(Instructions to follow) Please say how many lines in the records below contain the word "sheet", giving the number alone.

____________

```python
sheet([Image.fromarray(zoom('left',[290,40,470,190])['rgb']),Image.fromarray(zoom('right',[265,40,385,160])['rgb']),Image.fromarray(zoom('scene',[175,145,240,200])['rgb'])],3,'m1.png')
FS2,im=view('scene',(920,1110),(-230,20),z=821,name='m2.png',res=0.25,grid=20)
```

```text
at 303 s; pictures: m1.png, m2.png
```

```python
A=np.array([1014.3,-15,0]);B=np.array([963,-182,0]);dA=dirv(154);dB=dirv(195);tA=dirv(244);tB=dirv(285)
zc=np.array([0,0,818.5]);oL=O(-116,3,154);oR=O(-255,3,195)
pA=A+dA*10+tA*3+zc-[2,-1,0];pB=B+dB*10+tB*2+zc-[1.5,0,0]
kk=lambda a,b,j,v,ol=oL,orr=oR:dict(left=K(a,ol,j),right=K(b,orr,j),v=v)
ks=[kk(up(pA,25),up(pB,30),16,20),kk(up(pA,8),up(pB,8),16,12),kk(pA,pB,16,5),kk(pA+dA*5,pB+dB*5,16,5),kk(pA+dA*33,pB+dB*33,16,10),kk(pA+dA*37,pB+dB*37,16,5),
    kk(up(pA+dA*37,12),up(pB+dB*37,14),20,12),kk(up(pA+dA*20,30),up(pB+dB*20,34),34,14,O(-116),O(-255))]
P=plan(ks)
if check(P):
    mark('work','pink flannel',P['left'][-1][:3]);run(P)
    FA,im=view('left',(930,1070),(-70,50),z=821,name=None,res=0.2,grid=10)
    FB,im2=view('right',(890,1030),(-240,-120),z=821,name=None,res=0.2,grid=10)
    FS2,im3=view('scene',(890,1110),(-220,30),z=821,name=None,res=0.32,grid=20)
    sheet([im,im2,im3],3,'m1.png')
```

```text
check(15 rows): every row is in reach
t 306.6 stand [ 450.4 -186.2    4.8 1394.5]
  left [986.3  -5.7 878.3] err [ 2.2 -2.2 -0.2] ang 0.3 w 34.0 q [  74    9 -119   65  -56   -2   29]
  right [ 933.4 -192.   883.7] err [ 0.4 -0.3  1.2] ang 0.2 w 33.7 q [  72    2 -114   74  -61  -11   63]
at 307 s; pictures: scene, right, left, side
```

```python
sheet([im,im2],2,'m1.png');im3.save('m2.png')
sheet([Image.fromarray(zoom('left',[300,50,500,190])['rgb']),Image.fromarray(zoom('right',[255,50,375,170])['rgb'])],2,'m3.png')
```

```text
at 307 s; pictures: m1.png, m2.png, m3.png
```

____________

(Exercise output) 4